Furfural is an organic compound with the formula C_{4}H_{3}OCHO. It is a colorless liquid, although commercial samples are often brown. It has an aldehyde group attached to the 2-position of furan. It is a product of the dehydration of sugars, as occurs in a variety of agricultural byproducts, including corncobs, oat, wheat bran, and sawdust. The name furfural comes from the Latin word furfur, meaning bran, referring to its usual source. Furfural is derived only from dried biomass. In addition to ethanol, acetic acid, and sugar, furfural is one of the oldest known organic chemicals available readily purified from natural precursors.

== History ==
Furfural was first isolated in 1821 (published in 1832) by the German chemist Johann Wolfgang Döbereiner, who produced a small sample as a byproduct of formic acid synthesis. In 1840, the Scottish chemist John Stenhouse found that the same chemical could be produced by distilling a wide variety of crop materials, including corn, oats, bran, and sawdust, with aqueous sulfuric acid; he also determined furfural's empirical formula (C_{5}H_{4}O_{2}). George Fownes named this oil "furfurol" in 1845 (from furfur (bran), and oleum (oil)). In 1848, the French chemist Auguste Cahours determined that furfural was an aldehyde. Determining the structure of furfural required some time: the furfural molecule contains a cyclic ether (furan), which tends to break open when it's treated with harsh reagents. In 1870, German chemist Adolf von Baeyer speculated about the structure of the chemically similar compounds furan and 2-furoic acid. Additional research by German chemist Heinrich Limpricht supported this idea. From work published in 1877, Baeyer had confirmed his previous belief on the structure of furfural. By 1886, furfurol was being called "furfural" (short for "furfuraldehyde") and the correct chemical structure for furfural was being proposed. By 1887, the German chemist Willy Marckwald had inferred that some derivatives of furfural contained a furan nucleus. In 1901, the German chemist Carl Harries determined furan's structure through work with succindialdehyde and 2-methylfuran, thereby also confirming furfural's proposed structure.

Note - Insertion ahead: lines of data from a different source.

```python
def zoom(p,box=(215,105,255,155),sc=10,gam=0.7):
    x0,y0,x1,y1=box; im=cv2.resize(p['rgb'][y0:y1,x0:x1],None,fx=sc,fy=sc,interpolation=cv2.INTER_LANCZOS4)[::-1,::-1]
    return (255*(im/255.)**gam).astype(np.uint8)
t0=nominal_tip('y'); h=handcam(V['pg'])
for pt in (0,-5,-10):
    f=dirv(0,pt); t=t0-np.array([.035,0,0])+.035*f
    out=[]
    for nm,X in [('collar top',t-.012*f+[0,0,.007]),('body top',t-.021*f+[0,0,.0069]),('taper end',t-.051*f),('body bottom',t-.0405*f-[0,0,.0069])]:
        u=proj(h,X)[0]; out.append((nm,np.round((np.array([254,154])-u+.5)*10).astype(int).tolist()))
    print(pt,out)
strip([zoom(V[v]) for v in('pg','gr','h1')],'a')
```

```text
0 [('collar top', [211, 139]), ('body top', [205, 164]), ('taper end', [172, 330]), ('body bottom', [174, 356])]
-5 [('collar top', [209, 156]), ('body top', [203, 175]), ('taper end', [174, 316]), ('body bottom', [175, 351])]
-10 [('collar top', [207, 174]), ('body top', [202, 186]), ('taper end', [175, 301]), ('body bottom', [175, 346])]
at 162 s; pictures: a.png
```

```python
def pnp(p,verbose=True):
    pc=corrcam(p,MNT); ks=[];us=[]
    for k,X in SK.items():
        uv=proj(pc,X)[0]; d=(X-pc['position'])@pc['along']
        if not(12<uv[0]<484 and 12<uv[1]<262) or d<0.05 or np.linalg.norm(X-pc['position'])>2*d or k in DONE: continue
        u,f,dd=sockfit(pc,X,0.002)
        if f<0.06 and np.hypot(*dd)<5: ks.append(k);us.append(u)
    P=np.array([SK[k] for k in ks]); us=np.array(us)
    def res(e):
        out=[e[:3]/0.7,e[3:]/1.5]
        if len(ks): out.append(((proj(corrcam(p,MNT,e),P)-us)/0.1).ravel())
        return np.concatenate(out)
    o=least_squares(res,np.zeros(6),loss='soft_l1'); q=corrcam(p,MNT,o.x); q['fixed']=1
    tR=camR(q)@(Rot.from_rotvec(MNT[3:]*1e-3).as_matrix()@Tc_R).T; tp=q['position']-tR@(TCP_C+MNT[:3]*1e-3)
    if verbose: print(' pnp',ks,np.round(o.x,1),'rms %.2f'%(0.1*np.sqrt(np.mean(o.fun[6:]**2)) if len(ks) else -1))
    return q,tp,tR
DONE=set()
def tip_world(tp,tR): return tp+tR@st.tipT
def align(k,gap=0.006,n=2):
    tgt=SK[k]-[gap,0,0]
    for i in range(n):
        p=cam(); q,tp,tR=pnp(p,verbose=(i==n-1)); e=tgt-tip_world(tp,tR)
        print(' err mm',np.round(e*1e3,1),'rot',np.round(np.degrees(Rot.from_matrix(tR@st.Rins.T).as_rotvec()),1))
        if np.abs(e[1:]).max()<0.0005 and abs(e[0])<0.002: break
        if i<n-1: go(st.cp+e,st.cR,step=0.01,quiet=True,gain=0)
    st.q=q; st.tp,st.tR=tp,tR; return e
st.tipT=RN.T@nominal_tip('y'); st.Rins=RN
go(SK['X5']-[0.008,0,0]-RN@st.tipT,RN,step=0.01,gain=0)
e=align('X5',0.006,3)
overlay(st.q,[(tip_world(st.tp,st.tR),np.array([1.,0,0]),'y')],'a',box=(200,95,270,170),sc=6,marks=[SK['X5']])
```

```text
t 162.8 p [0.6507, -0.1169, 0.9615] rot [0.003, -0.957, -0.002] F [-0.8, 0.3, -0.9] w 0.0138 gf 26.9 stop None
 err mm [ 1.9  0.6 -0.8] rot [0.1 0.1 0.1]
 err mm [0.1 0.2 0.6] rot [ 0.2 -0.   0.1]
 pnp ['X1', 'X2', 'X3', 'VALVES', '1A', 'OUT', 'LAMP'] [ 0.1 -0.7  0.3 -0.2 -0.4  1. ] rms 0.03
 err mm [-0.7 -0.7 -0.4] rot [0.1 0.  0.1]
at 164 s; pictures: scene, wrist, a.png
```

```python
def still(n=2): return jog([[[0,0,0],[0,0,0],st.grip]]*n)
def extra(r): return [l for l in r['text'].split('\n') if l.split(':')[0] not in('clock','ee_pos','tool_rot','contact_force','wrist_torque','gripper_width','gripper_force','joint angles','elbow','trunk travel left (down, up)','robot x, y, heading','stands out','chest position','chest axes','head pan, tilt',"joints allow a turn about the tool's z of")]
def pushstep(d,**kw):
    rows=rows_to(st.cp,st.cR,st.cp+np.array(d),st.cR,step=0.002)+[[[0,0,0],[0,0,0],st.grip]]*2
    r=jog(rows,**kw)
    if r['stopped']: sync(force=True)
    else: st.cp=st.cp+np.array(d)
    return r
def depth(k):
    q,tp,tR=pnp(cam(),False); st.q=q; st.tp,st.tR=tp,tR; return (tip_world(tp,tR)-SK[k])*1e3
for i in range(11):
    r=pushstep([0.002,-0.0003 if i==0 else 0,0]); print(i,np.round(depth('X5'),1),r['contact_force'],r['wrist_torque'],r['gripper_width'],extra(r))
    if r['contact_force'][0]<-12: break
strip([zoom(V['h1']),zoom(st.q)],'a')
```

Furfural remained relatively obscure until 1922, when the Quaker Oats Company began mass-producing it from oat hulls. Today, furfural is still produced from agricultural byproducts like sugarcane bagasse and corn cobs. The main countries producing furfural today are the Dominican Republic, South Africa and China.

==Properties==
Furfural dissolves readily in most polar organic solvents, but it is only slightly soluble in either water or alkanes.

Furfural participates in the same kinds of reactions as other aldehydes and other aromatic compounds. It exhibits less aromatic character than benzene, as can be seen from the fact that furfural is readily hydrogenated to tetrahydrofurfuryl alcohol. When heated in the presence of acids, furfural irreversibly polymerizes, acting as a thermosetting polymer.

==Production==
Furfural may be obtained by the acid catalyzed dehydration of 5-carbon sugars (pentoses), particularly xylose.
C_{5}H_{10}O_{5} → C_{5}H_{4}O_{2} + 3 H_{2}O

These sugars may be obtained from pentosans obtained from hemicellulose present in lignocellulosic biomass.

Between 3% and 10% of the mass of crop residue feedstocks can be recovered as furfural, depending on the type of feedstock. Furfural and water evaporate together from the reaction mixture, and separate upon condensation. The global production capacity is about 800,000 tons as of 2012. China is the biggest supplier of furfural, and accounts for the greater part of global capacity. The other two major commercial producers are Illovo Sugar in South Africa and Central Romana in the Dominican Republic.

In the laboratory, furfural can be synthesized from plant material by heating with sulfuric acid or other acids. With the purpose to avoid toxic effluents, an effort to substitute sulfuric acid with easily separable and reusable solid acid catalysts has been studied around the world. The formation and extraction of xylose and subsequently furfural can be favored over the extraction of other sugars with varied conditions, such as acid concentration, temperature, and time.

In industrial production, some lignocellulosic residue remains after the removal of the furfural. This residue is dried and burned to provide steam for the operation of the furfural plant. Newer and more energy efficient plants have excess residue, which is or can be used for co-generation of electricity, cattle feed, activated carbon, mulch/fertiliser, etc.

==Uses and occurrence==
It is commonly found in many cooked or heated foods such as coffee (55–255 mg/kg) and whole grain bread (26 mg/kg).

In petrochemical industry, furfural is utilized as a specialized chemical solvent for diene extraction.

Furfural is an important renewable, non-petroleum based, chemical feedstock which can be converted into solvents, polymers, fuels and other useful chemicals by a range of catalytic reduction.

Hydrogenation of furfural provides furfuryl alcohol (FA), which is used to produce furan resins, which are exploited in thermoset polymer matrix composites, cements, adhesives, casting resins and coatings. Further hydrogenation of furfuryl alcohol leads to tetrahydrofurfuryl alcohol (THFA), which is used as a solvent in agricultural formulations and as an adjuvant to help herbicides penetrate the leaf structure.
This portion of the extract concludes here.